天下之广,莫非王土,他就是九州大地的天神。在这片大地,没有他得不到的东西,没有他做不成的事情,他要用自己无上的权势,将不可能造就成可能。
在他眼中,无论是各方部族叛乱,还是几个部族战争,那都是微不可见的小事。部族叛乱,有九州天候,各大巫族前往平乱,他们是乐意做这种事的,可以从中获取各种好处。部族战争,不会危及到自己的地位,只要按时交上征召令上的金银钱财。
正是因为他的这种高傲,他不知道,因为他的下属官吏的逼迫,已经活活的逼死了无数的人命。其中,更是有不少属国、部族的国主和族长。他哪里知晓,所谓的天道运转,正是在他这疯狂的决定下推动的。
一国更替,千万里疆域易主,必定需要无上的天道轮回之力,这种无上的力量哪怕是神灵亦难逆转。
此时的履癸,只是每日里站在精金玉台上看着镇天塔一丈丈升高,顺便看着那些工匠们卖命的工作,看着那些大巫们忙碌。他哪里晓得,自己早已成为万万民众心中痛恨,咒骂的对象。

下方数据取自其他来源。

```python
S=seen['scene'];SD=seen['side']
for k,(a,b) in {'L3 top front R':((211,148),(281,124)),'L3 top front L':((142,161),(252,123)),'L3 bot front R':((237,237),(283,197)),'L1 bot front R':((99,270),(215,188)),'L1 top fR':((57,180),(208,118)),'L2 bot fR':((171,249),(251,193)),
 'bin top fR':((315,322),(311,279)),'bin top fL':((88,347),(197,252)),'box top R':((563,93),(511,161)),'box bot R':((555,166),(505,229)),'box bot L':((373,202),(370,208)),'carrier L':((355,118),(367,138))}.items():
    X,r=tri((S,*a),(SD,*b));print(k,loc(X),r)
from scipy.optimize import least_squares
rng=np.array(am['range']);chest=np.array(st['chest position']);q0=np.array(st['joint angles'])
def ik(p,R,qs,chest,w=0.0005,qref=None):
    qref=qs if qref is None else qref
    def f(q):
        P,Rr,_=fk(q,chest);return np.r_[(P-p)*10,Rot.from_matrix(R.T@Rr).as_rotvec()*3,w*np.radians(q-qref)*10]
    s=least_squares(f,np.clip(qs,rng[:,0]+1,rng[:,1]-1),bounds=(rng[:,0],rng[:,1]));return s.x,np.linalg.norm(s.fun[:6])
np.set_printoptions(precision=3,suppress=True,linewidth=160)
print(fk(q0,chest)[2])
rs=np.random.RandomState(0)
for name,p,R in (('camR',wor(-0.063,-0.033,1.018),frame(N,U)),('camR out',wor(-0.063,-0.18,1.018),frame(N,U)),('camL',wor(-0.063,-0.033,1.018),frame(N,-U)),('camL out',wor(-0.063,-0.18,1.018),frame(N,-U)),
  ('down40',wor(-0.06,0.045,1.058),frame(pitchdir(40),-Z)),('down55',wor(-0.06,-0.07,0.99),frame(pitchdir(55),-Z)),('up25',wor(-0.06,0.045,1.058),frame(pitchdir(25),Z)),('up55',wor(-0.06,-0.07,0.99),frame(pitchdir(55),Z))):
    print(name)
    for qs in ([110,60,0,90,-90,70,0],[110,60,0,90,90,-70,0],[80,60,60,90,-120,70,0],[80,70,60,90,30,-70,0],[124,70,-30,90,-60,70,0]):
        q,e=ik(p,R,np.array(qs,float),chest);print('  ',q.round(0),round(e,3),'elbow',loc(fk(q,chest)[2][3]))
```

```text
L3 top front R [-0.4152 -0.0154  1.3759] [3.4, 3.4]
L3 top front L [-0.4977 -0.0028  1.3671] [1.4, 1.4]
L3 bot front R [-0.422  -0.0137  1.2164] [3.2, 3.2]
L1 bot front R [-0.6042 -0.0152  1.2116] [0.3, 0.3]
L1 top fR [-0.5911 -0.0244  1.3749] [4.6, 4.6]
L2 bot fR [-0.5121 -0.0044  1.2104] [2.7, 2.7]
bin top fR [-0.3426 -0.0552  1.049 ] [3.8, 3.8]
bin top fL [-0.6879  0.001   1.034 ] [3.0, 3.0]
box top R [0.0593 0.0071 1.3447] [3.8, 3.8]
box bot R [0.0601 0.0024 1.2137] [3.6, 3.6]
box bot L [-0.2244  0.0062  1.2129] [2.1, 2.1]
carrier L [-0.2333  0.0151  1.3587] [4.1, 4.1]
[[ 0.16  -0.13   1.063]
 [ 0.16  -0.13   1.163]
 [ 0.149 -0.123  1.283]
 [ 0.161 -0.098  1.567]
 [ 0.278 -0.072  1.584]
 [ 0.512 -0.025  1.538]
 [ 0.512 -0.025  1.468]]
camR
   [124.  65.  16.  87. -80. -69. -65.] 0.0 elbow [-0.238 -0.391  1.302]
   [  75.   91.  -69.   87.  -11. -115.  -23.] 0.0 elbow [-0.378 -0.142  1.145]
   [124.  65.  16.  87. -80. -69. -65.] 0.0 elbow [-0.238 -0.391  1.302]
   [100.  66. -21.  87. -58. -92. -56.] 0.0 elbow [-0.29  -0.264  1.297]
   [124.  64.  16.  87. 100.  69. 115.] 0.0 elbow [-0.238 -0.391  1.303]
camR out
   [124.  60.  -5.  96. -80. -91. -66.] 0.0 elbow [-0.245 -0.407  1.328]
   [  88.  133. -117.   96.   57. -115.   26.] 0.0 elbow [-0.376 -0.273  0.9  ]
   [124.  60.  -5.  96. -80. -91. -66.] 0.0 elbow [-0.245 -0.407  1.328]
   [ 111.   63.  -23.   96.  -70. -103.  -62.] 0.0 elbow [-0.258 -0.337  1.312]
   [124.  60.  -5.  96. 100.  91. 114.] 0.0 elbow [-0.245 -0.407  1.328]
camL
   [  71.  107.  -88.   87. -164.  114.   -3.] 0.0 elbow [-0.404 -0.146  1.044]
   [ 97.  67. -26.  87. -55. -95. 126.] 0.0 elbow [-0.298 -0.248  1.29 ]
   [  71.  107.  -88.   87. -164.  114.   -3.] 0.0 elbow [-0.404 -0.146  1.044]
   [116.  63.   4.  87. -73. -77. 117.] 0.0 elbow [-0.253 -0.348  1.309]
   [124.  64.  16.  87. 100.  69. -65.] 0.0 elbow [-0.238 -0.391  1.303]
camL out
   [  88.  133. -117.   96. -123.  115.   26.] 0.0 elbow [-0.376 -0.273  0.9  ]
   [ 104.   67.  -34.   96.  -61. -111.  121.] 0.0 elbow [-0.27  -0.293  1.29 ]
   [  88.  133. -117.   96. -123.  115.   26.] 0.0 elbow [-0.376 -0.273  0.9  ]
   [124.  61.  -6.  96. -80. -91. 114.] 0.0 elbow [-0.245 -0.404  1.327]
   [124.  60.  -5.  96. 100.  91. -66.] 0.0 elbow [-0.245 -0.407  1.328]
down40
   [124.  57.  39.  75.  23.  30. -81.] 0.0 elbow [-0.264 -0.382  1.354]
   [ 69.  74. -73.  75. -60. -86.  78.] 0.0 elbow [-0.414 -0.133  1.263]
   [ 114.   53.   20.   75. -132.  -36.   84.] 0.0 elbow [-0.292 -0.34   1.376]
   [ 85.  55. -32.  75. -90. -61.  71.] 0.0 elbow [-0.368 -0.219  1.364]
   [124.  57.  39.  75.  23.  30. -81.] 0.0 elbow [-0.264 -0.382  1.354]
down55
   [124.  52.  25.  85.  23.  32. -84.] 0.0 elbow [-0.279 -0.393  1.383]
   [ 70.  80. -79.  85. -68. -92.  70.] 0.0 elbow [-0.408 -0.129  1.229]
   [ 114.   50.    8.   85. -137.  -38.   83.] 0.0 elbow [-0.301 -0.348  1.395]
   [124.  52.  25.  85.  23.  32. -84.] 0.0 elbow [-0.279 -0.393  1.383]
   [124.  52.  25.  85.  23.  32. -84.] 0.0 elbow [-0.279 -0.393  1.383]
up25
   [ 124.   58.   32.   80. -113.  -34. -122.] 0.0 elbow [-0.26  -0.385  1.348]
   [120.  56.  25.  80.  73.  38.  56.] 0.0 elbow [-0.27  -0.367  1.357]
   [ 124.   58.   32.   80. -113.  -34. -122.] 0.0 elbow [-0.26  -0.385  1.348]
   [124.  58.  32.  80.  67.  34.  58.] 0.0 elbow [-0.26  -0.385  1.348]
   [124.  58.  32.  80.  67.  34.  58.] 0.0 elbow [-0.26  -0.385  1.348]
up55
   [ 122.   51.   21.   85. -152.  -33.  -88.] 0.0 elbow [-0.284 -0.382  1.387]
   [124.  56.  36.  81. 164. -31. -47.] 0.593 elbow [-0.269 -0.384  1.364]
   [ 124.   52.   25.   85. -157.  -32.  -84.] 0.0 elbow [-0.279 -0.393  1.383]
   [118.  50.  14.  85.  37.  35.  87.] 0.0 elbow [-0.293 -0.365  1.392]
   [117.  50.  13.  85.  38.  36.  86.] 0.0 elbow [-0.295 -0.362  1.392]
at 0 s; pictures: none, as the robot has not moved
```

现在的镇天之塔,已经有了近百里的高度,并且每日都在百万大巫,千万工匠的拼命下,急速向高空生长。
“恭喜大王,有周天混元井为根,我大夏镇国九鼎为辅,镇天之塔必将建成。待功成之时,大王必定功盖三皇,万世长存!”防风氏一名部族长老站在履癸身边,看着镇天之塔上不断喷吐混元之气的混元井恭维道。
“哈哈哈,我大夏得先天混元之气,必定能重建天地之根。待那时,看我亲手伏诛那天帝小儿!”履癸显然也是兴奋无比,对防风獾的恭维很是满意。